Lavado a la piedra

VaquerosMi novia Cecilia era una pija. Usaba unas camisas blancas con una especie de babero bordado que parecían de otra época y que yo creía que le daban un toque de distinción. Los sábados, cuando salíamos a dar un paseo por la tarde, se ponía unos mocasines de color granate, parecidos a los que usa De Guindos, pero de mujer. Yo creía que tenía clase; a decir verdad, parecía que en el injusto reparto de aptitudes vitales le había tocado toda la que me faltaba a mí. A menudo solía reprocharme mi escasa elegancia, me miraba de arriba abajo y me espetaba un «tu amigo viste muy bien, tiene tanto estilo». Mi amigo tenía unos Levi’s e iba siempre a la última, así que esa noche, durante la cena, no me quedaba otra que intentar conseguir unos vaqueros nuevos o un polo de esos que le gustaban a mi chica. Todo con tal de que un día fijara su vista en mí y me dijera: «Qué bien vistes Carlitos, vas marcando tendencia».

—Mamá, ayer vi unos…

—No.

—Pero si no he dich…

—Que no. Cómetelo todo, no separes las alcachofas. El niño Jesús llora cuando apartas una alcachofa.

Me cago en todo. Tras muchos años sacándole lo que queríamos poniendo solo cara de pena, mi padre intervino para frenar la codicia sin límites de sus hijos. El cambio se produjo a la vuelta de un fin de semana, una vez que nos dejaron en casa de mi abuela y se fueron, según ellos, de viaje a Las Palmas. Mentira. Estaban en Düsseldorf, asistiendo a un curso sobre el uso de la negación por sistema en interrogatorios, impartido por antiguos líderes de la Gestapo.

—Papá, ayer m…

—No.

—A…

—NO.

—…

—QUE NO.

Intenté consolarme pensando que el estilo se lleva dentro, que da igual que te pongas unos Levi’s nuevecitos o unos Western Rock USA. Western Rock USA. Menuda mierda. ¿A quién se le ocurrió ese nombre? Para mejorar mi look me remangaba los pantalones hasta media canilla, ataba mis Paredes con una doble vuelta de refuerzo alrededor del tobillo y estiraba los calcetines blancos para que quedaran bien a la vista. Un toque personal que me hacía inconfundible, llevara puesto lo que llevara. «Que tiemblen los Chevignones, Liberto Buenos y Americaninos, que aquí llega el nuevo look vaquero del verano», me dije antes de salir de casa.
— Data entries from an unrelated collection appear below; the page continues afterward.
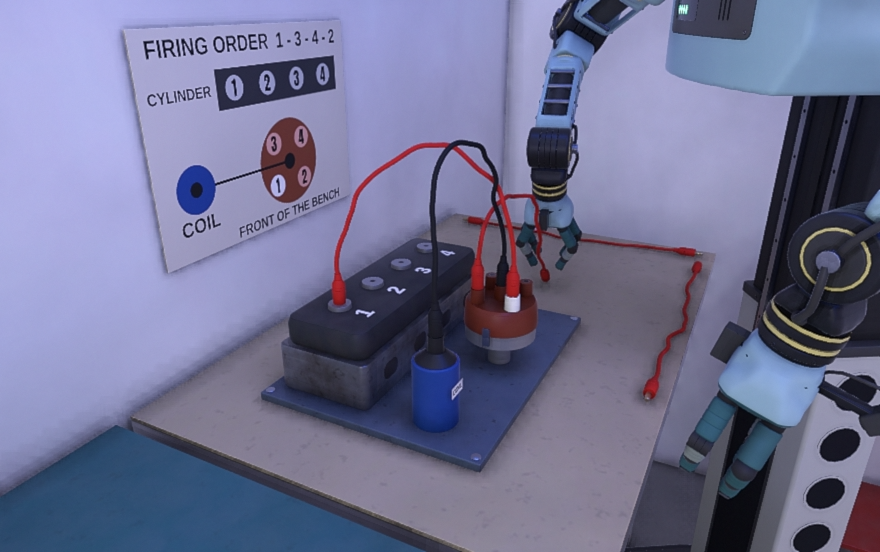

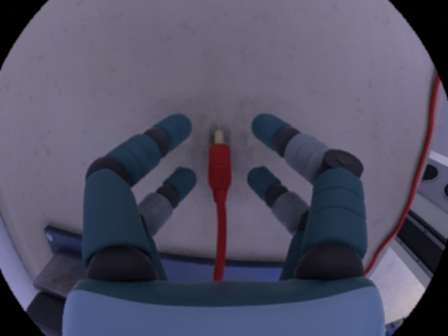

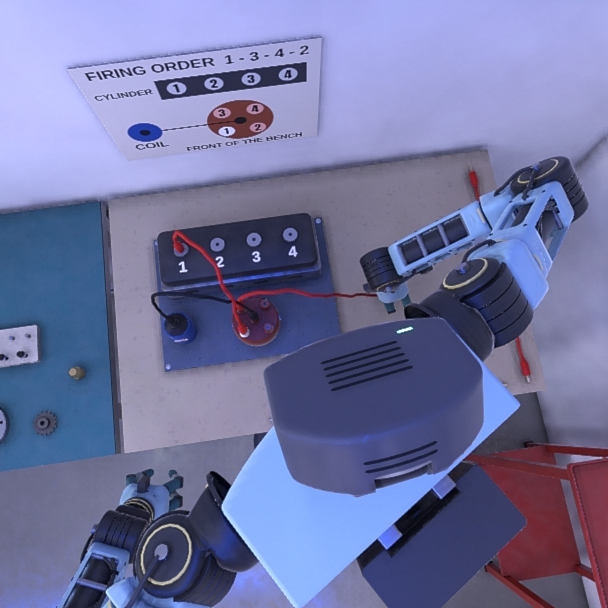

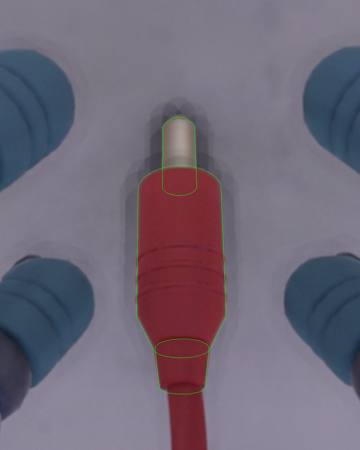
Ese día, de buenas a primeras, me dejó. Estaba esperándome en un banco de la Plaza de La Catedral y me di cuenta de cómo se fijaba en mis zapatos y en mis pantalones, de aquella cara que puso a camino entre la pena y el alivio por quitarme de encima. Me dijo que no estaba enamorada, que lo había intentado, que yo era muy simpático, pero que no éramos compatibles como pareja. ¿Cómo se puede saber todo eso con quince años? La Gestapo por padres y una ex novia catedrática de la Gestalt. Para pegarse un tiro.

—Aunque te diga esto, quiero que sigamos siendo amigos. Te puedo acompañar de compras. ¿No necesitas unos vaqueros?

—¿Cómo?

—Unos vaqueros. Lavados a la piedra. Dile a tu amigo que venga, así lo conoz…

-No.

-A la piedra. Con tu amig…

-NO.

-Tu amigo. Por la piedr…

-QUE NO.

Caminaba calle Juan de Vera arriba, de vuelta a casa, algo triste y con muchas preguntas rondándome la cabeza sin parar, haciéndome dudar de cosas que siempre había dado por hechas: «¿Qué coño es un lavado a la piedra? ¿Se hace con agua o con piedras? ¿Vale si meto picón en la lavadora en vez de jabón? ¿Por qué sale la ropa como vieja? ¿Están los Western Rock USA lavados a la piedra? ¿Me comprará mamá unos? Esta noche lo intento en la cena».